По предложению Владивостокской делегации съезд объявил о введении Советской власти на всем Дальнем Востоке. Через несколько дней, 2 января, съезд закончил свою работу.
Последним пунктом, где еще держалась эсеро-меньшевистская контрреволюция, где Советам не удалось взять власть в свои руки в течение всего января, был Благовещенск.
1 февраля Благовещенский Совет объявил себя полномочной властью в городе и в области. Атаман Гамов с частью своих сторонников сбежал на китайскую сторону Амура, где начал формировать свои силы для контрнаступления.
1 февраля Благовещенским Советом была раскрыта контрреволюционная организация «Союз борьбы с анархией», было арестовано 22 офицера, обнаружены склады винтовок, револьверов и патронов. Все оружие было передано армии.
За арестованных офицеров пытался заступиться японский консул, пославший петицию местным властям с требованием об освобождении задержанных, но ему было указано на неуместность его вмешательства. Тем дело и кончилось.
Октябрьская революция победила по всему Дальнему Востоку.
Октябрь в деревню принесли фронтовики. Они возвращались в деревню поодиночке, а иногда по двое-трое. Обросшие густыми бородами, в почерневших от окопной земли, истрепанных, опаленных шинелях, в шапках-треухах, грязных и пропитанных потом, в башмаках, часто стянутых проволокою, голодные и истощенные.
Но несли с собой винтовки, аккуратно завернутые в тряпки или в газетную бумагу. Солдатские сумки тяжело оттягивали плечи — вместо хлеба они были набиты патронами. У некоторых на поясе висели гранаты.
Солдаты шли с разных фронтов, они были подозрительны и недоверчивы даже друг к другу. Они знали, что армия не только разложилась и рассыпалась по домам, но и разделилась на враждебные друг другу группы.
Часто бывшие друзья из одного и того же села встречались смертельными врагами.
Вот почему, вернувшись домой, в деревню, они пристально вглядывались друг в друга. Прощупывали, осваивались, собирались вместе, длинными осенними ночами подолгу беседовали о насущном. Солдаты вели себя тихо, но они очень внимательно присматривались к жизни деревни. Казалось, они нисколько не удивлены, что жизнь деревни не изменилась, что здесь по-прежнему все застойно, неподвижно.
Но так только казалось.
В середняцких семьях молодые солдаты не ладили с отцами, братьями.
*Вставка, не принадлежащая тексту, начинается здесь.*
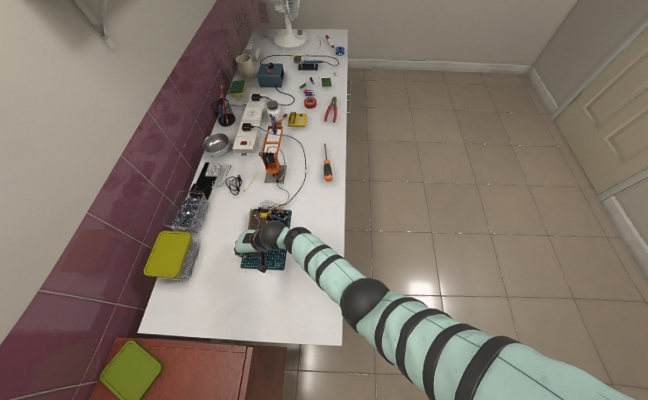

Жизнь отцов казалась им бессмысленной, непонятной стала мужицкая жадность. Часто они совсем уходили из семьи в город.
Однажды село Зеньковку слух облетел: из города комиссар советский приехал.
— Начальство послушаем, — сдержанно говорил Микола Маер, — нам хлеба не просить.
Микола Маер — крепкий мужик-середняк, имеет достаток и в хлебе не нуждается.
— Кто с достатком, тому не тужить, а вот нам думать надо, — осторожно возразил фронтовик Стогов.
Комиссар сидел у председателя волостного земства Потугина и настойчиво его пытал:
— Какие газеты к вам попадают?
— Раньше все земские присылали, ничего, народ спокойно относился...
— А теперь?
— Теперь вот новое... Солдаты с фронта новых газет привезли. С тех пор сладу нет. Декреты там насчет земли, голота и баламутится, бедность свою высказывает.
— Требуют они что?
— Кто их знает. Говорят, земля должна быть поровну, а толком никто не знает, голова кругом.
— А ну, созови мне эту голоту, я поговорю с ними.
— Опокою нет: даешь, говорят, землю и всё.
— Собирай, разберемся.
Солдаты узнали, что комиссар приехал. Послали к нему ходока Петра Стогова.
— Узнай, кто он, и скажи, фронтовики, мол, поговорить хотят.
— Ладно...
Стогов постучал в окно председателю.
— Кто там? — спросил Потугин.
— Отопри, Михайло Софроныч, к комиссару дело есть.
— Да спит он ужо...
— Ничего, пускай! — крикнул комиссар из горницы.
— Стогов, ты что ли? Ну, проходи. Поздно ходишь, — ворчал недовольно председатель. — Дня вам не хватает.
— Здравствуй. Комиссар из города? Дело есть.
— Да, комиссар. Ты выдь-ка, хозяин, мы поговорим тут. Ну, сказывай, какое дело?
— Ты вот скажи, зачем ты приехал-то сюда?
— А тебя кто послал ко мне?
Стогов нерешительно ответил:
— От солдат я, от фронтовиков. Поговорить послали.